Она резко повернулась, уперла руки по обе стороны подушки, как будто бы нависая аркой над братом, и пропищала детским голоском:

— Меня зовут Сигрид Якобсен, я твоя сестричка, дорогой Ханс!

— Тьфу ты, сядь нормально! — Ханс вздохнул и повторил: — Кто ты? Циничная фокусница? Или просто дурочка? Вариант со злодейкой я сразу выношу за скобки, надеюсь, что ты кто угодно, но не мерзавка. Так кто же ты? Фокусница, фантазерка, фиглярка? Или просто идиотка? Полоумная сестра нормального брата, неудачная дочь превосходного отца? Ну?

— Я женщина двадцати восьми лет, — отозвалась Сигрид.

— Маловато как-то для личности.

— Самый раз. Я уже давно самостоятельный человек. Имею полное право строить свою жизнь так, как мне хочется, а не так, как требует мама, папа и умный братик.

— Да господи же ты боже мой! — воскликнул Ханс. — Да никто от тебя ничего не требует. Никто не хочет, чтоб ты непременно вышла замуж за графа или наследника миллионного состояния. Никто не хочет, чтобы ты окончила университет и сделала какую-нибудь современную женскую карьеру. Да бог с тобой, сестричка моя любимая. От тебя не требуют, а просят, умоляют только об одном: не мучай свою семью.

— Опять двадцать пять, — вздохнула Сигрид. — Чем же я вас мучаю?

— Нет, это я должен сказать «опять двадцать пять»! А то ты сама не понимаешь. Есть огромное поле, огромный, я бы сказал, лес нормальной жизни. Можно быть березой или ольхой, можно дубом или ясенем. Можно быть ромашкой, мятликом, клевером. Все люди разные, дорогая Сигрид, но при этом все они как-то умудряются быть нормальными. Понимаешь, Сигрид, существует одна ужасная человеческая ошибка. Боюсь, что и ты ее сделала. Есть такие несчастные люди, то ли у них что-то не задалось в жизни, то ли их в детстве кто-то обидел, чего-то недодал, оскорбил, унизил, не знаю, это тебе мама лучше расскажет. Она у нас крупнейший психолог.

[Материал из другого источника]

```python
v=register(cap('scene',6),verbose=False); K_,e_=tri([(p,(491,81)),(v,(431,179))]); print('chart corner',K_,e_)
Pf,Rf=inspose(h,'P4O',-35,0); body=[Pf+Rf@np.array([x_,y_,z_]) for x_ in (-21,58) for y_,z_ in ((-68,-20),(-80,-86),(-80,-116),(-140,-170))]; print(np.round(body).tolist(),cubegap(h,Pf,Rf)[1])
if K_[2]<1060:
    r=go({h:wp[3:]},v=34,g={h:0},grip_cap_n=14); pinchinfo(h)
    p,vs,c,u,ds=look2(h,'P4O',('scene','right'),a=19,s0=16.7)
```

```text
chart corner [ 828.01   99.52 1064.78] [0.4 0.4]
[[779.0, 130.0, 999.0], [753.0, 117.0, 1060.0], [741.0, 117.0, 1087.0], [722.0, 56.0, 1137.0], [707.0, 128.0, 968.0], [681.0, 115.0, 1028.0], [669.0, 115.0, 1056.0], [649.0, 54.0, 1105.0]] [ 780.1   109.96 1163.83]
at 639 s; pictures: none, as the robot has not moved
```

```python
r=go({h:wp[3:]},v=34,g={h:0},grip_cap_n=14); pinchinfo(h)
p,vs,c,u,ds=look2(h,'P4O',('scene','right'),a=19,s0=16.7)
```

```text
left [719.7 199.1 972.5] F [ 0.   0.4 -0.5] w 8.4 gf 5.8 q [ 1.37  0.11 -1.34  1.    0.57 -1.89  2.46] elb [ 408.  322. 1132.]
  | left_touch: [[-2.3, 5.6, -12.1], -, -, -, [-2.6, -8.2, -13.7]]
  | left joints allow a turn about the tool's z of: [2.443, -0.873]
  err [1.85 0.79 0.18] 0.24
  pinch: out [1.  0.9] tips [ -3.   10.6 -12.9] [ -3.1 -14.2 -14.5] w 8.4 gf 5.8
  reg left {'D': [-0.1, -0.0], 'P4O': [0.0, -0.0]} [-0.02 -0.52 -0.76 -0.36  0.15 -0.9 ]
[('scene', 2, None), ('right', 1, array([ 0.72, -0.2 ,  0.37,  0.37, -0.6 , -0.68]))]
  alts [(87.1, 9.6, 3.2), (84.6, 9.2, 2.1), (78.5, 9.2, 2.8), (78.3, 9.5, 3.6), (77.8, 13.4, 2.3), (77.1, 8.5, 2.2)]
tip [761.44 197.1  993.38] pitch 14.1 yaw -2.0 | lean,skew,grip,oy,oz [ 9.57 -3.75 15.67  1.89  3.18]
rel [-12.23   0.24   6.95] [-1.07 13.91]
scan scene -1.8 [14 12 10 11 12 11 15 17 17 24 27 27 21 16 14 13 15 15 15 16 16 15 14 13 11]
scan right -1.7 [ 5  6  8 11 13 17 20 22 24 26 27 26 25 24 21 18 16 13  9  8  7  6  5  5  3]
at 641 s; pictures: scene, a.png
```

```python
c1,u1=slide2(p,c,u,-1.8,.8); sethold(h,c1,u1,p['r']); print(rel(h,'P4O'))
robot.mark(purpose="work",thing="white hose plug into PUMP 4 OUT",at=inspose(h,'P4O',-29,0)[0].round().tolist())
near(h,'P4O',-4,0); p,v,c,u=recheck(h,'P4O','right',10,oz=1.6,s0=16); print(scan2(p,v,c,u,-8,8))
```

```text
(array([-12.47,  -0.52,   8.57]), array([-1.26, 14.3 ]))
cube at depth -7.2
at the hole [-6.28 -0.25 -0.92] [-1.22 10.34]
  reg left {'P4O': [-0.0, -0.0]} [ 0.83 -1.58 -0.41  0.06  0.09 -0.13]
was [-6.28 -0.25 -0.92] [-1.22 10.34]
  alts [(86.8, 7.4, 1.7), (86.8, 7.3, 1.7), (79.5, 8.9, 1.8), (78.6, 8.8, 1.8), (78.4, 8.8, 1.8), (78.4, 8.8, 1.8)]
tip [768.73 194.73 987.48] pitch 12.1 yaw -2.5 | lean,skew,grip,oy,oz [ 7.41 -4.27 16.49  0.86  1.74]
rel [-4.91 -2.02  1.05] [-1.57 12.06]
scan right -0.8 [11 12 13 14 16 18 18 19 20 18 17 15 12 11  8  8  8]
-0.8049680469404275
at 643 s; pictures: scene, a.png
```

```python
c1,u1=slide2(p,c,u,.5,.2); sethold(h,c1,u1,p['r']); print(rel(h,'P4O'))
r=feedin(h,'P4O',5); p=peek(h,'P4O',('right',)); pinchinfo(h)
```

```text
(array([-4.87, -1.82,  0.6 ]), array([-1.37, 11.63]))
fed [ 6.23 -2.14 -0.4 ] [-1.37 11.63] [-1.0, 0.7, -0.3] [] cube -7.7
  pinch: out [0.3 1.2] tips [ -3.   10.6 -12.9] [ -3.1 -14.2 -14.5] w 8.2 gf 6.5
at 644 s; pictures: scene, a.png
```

— Современности? — насмешливо пискнула Сигрид.

— Нашей семьи, — спокойно ответил Ханс, дав себе слово все же довести разговор до конца и не злиться на шпильки и занозы. — Крупнейший психолог нашей маленькой команды в составе четырех человек. Так вот, сестричка, эти несчастные люди почему-то считают, что жить нормально — это скучно и неинтересно. А вот нюхать кокаин, шляться по студиям разных непризнанных гениев, путешествовать в Америку в третьем классе, для того чтобы там быстренько переспать с каким-то идиотом и снова третьим классом бежать в Европу… Они думают, что вот это, мол, самое оно. На самом деле все совершенно не так. Дай мне руку.

Она протянула руку, положила ему на живот. Он стал поглаживать ее пальцы.

— Деточка, милая, сестричка моя дорогая, я очень тебя люблю. Сними с носа эти кривые очки, посмотри на мир во все глаза.